Our approach identified Clostridium hiranonis as a “universal” C. difficile growth and toxin inhibitor that is robust to variation in C. difficile strains and nutrient environments both in vitro and in the mammalian gut. C. hiranonis has a high metabolic niche overlap with C. difficile and is also able to consume amino acids via the Stickland metabolism similar to C. difficile. We reveal that C. hiranonis blocks access of C. difficile to alternative resource niches and leads to a massive metabolic alteration in C. difficile, which in turn impacts toxin production. Consistent with in vitro results, C. hiranonis robustly ameliorated the disease severity of a C. difficile challenge in a murine model in response to two different C. difficile strains and variations in nutrient environments. Further, the inhibitory effects of C. hiranonis on C. difficile can be augmented with the addition of specific human gut bacteria. Future studies could test the protective ability of different defined communities containing C. hiranonis against C. difficile in the mammalian gut. Although there is no evidence regarding the role of C. hiranonis on CDI outcomes in humans, the presence of C. hiranonis is negatively associated with C. difficile colonization in dogs and cats 7.

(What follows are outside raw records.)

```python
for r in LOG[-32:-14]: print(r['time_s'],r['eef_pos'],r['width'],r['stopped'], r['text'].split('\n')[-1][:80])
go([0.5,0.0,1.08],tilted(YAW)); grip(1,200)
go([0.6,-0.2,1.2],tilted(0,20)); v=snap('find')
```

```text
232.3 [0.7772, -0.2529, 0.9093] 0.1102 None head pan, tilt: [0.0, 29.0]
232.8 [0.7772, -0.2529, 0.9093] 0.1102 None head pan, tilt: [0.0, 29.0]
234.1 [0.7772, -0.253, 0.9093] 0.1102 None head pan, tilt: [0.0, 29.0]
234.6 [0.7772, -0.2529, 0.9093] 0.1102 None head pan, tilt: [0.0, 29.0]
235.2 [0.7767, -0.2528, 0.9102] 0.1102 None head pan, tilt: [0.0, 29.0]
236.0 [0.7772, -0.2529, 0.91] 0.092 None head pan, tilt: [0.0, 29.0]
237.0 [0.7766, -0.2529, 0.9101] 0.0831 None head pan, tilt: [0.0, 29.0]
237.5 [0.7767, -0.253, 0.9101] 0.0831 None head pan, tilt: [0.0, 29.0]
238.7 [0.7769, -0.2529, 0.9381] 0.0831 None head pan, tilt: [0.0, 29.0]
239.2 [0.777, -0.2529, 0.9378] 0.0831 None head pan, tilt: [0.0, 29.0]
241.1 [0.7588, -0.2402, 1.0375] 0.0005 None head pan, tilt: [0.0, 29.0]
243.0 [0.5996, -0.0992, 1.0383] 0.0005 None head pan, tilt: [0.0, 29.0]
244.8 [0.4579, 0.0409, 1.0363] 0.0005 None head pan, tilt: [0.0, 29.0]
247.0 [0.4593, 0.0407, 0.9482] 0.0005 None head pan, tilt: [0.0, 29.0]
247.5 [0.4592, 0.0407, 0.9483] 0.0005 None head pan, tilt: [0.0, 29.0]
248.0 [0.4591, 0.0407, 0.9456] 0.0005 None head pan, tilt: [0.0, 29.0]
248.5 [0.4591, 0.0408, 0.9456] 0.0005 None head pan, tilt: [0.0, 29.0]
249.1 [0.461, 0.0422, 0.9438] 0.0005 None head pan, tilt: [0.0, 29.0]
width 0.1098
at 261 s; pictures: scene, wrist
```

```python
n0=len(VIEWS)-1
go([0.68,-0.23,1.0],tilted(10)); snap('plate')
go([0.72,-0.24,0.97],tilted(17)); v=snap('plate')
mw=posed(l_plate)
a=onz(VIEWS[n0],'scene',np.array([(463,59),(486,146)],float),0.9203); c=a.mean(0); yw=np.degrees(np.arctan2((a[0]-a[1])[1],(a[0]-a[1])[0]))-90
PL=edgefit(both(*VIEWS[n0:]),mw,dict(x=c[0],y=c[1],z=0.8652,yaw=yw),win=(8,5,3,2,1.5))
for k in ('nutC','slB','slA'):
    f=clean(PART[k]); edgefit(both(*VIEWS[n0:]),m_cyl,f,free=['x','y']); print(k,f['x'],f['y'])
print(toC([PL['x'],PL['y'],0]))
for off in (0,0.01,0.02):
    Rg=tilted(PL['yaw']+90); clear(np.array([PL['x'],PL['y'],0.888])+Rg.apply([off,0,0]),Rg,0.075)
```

Overall, we showcase our quantitative systems-biology approach to map context-dependent interactions and provide insights into the mechanisms that could enhance the robustness of inhibition across strains and environments. We demonstrate that interactions that lead to global shifts in metabolism and other cellular processes may exhibit greater robustness to environmental variability. More broadly, this framework that considers robustness as a feature could be applied to the design of anti-pathogen bacterial therapeutics beyond C. difficile.